Inventor(s): Muller; George W. (Rancho Santa Fe, CA), Schafer; Peter H. (Belle Mead, NJ), Man; Hon-Wah (Princeton, NJ), Ge; Chuansheng (Belle Mead, NJ)
Assignee: Celgene Corporation (Summit, NJ)
Application Number:15/629,678
Patent Claims:see list of patent claims
Patent landscape, scope, and claims summary:

United States Patent 10,092,542 Claims and US Patent Landscape for (+)-2-[1-(3-ethoxy-4-methoxyphenyl)-2-methanesulfonylethyl]-4-acetylamino-isoindolin-1,3-dione (Bone Loss)

Executive summary: US Patent 10,092,542 claims a method of treating/managing bone loss in a patient by administering (+)-2-[1-(3-ethoxy-4-methoxyphenyl)-2-methanesulfonylethyl]-4-acetylamino-isoindolin-1,3-dione (a specific chiral, small-molecule chemical entity) and pharmaceutically acceptable salts, with claim coverage that is broad on bone-loss etiology (primary and secondary), disease subclasses (type 1/type 2 osteoporosis and multiple secondary causes), and combination regimens (bisphosphonates, teriparatide, strontium ranelate, raloxifene, denosumab, calcium/vitamin D/K). From a patent-clearing standpoint, the estate’s practical infringement risk concentrates on therapeutic use and combination therapy rather than formulation or manufacturing, because the claims are written as medical-use method claims whose scope turns on (i) patient bone-loss indication and (ii) whether the administered active is the claimed (+) enantiomer and/or acceptable salt, and (iii) whether the regimen includes the enumerated combination agents.
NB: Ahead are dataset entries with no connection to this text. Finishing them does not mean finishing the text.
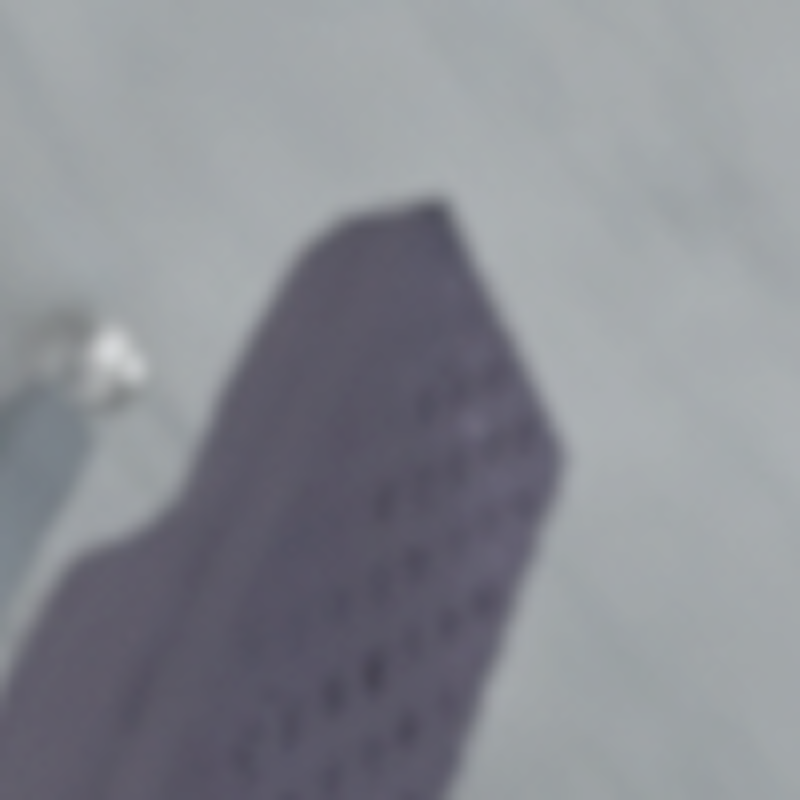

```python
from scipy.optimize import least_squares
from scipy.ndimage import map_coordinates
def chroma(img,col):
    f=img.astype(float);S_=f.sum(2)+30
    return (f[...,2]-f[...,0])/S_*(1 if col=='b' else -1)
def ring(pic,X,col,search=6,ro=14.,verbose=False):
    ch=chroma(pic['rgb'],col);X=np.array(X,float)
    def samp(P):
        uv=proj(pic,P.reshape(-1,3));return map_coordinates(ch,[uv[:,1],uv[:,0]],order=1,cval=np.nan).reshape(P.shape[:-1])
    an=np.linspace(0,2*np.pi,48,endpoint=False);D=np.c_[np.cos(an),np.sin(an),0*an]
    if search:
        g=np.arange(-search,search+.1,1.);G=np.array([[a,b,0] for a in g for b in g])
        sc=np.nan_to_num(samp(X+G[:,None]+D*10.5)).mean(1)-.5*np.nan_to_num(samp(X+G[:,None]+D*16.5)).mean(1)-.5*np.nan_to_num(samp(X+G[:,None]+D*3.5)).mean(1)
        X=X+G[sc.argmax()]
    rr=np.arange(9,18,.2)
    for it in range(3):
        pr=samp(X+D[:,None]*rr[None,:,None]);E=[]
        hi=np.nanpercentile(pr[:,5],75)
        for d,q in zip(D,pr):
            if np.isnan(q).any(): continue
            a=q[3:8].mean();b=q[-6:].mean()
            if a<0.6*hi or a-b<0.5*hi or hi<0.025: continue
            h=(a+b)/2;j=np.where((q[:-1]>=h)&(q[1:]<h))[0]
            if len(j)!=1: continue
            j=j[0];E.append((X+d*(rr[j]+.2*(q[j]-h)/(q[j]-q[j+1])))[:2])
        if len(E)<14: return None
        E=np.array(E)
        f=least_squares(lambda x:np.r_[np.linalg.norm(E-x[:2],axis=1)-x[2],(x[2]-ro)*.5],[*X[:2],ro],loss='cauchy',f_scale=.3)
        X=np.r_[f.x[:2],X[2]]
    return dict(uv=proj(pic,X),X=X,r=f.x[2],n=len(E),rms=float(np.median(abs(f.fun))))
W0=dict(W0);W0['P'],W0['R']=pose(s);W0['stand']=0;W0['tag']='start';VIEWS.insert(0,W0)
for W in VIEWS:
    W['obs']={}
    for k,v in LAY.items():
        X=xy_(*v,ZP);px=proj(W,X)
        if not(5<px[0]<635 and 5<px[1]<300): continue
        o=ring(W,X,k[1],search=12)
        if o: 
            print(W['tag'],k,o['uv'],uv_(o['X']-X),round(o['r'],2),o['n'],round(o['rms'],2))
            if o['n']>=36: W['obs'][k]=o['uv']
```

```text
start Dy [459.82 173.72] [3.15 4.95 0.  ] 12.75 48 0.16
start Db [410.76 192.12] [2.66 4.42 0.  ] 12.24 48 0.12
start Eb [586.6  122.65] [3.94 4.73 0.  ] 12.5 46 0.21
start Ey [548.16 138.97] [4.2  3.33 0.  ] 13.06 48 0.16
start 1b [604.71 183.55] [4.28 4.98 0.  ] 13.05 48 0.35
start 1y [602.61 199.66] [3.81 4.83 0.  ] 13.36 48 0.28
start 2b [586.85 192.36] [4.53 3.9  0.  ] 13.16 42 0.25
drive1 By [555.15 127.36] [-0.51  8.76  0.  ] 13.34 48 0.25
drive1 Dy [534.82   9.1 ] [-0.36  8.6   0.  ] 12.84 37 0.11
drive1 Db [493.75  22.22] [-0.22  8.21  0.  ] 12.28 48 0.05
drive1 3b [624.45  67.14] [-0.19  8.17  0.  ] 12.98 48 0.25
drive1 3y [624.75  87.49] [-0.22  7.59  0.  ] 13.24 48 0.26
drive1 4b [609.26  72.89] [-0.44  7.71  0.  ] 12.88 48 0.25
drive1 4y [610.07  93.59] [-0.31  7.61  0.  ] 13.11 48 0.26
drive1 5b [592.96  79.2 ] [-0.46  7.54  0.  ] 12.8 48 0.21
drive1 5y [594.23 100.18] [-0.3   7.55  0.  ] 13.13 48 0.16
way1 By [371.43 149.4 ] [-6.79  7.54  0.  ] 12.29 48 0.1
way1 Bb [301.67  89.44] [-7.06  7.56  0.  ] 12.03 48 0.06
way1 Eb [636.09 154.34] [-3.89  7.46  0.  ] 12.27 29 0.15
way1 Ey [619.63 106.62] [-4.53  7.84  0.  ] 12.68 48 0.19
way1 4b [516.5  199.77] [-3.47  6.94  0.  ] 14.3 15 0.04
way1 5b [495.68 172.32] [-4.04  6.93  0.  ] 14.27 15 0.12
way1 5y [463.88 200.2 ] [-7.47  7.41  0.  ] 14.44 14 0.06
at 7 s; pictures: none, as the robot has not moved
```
What is US Patent 10,092,542 actually claiming for bone loss treatment?

Short answer: The patent claims a method of treating or managing bone loss by administering a therapeutically effective amount of the specific (+)-enantiomer chemical (or a salt). Dependent claims expand the covered patient populations and regimen structures: primary osteoporosis (type 1 or type 2), secondary bone loss tied to specified underlying disorders, bone-loss caused by therapeutic agents with specified example classes, and combination/alternation with listed osteoporosis agents and supplements.

Core claim 1 scope (independent claim)

Claim 1: A method of treating/managing bone loss comprising administering a therapeutically effective amount of:

  • (+)-2-[1-(3-ethoxy-4-methoxyphenyl)-2-methanesulfonylethyl]-4-acetylamino-isoindolin-1,3-dione
    or a pharmaceutically acceptable salt.

Interpretive levers that define scope

  1. Active identity constraint: The method requires the specific chiral (+) compound or its salt.
  2. Molecule-to-indication bridge: Bone loss is the treated condition, not necessarily osteoporosis only.
  3. No route/formulation limitations in the claim excerpt: As provided, claim 1 does not lock route (oral/injectable) or dosage form, which in practice can broaden infringement coverage to any delivery mode as long as the patient receives the active in vivo.

Dependent claim set expands indication breadth

  • Claim 2: bone loss is primary.

  • Claim 3/4: primary type 1 osteoporosis or primary type 2 osteoporosis.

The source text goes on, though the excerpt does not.